Wednesday, January 18, 2012

This Post Probably Explains Why I Don't Have a Boyfriend

The other day at lunch my Soul Twin, my Biscuit, my Brooke and I were discussing certain traits in men that I find unbearable. 

They are, oh surprise, many. 

*Please note, not all of these are direct experiences. 


Things Deb Loves presents...


The Dealbreakers Post!!

 If a man claims Catcher in the Rye is still one of his favorite books, that's a dealbreaker.

Look, I LOVED Catcher in the Rye. IN HIGH SCHOOL. But if a coming of age novel is still one of his favorite books, it means he thinks his white, suburban upbringing was sooooo hard and that he is a special, special snowflake (trademark, Katie Maloney), who no one will ever understand. It means he is, in short, STILL COMING OF AGE. 

Dude. You're 30. Get over it.

If the movie Garden State is one of his favorite movies, that's a dealbreaker.

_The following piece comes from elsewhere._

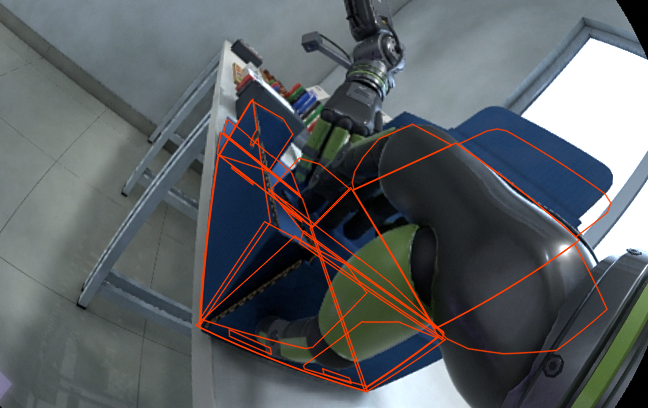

I immediately start to distrust a man if I see he owns this movie. I get it, growing up rich and white and able to loaf around in your parents house into your late 20s, and overly medicate yourself with prescription drugs and marijuana until a tiny, boisterous, 20 something girl comes along and saves you from yourself, sounds like the hardest thing in the world. 

Oh, wait. It doesn't. Get a job.

If a man wears ratty hoodies on dates 1-5, that's a dealbreaker.

I dress up to go to dinner with my girlfriends. Now granted I actually take pride in my appearance, and I don't expect that of every man, but the fact that some men can't even be bothered to put on a collared shirt to go to dinner with a lady is ludicrous. Are we supposed to be impressed by your overtly non-nonchalant attitude as exhibited by your holey sweatshirt and crappy, worn jeans? 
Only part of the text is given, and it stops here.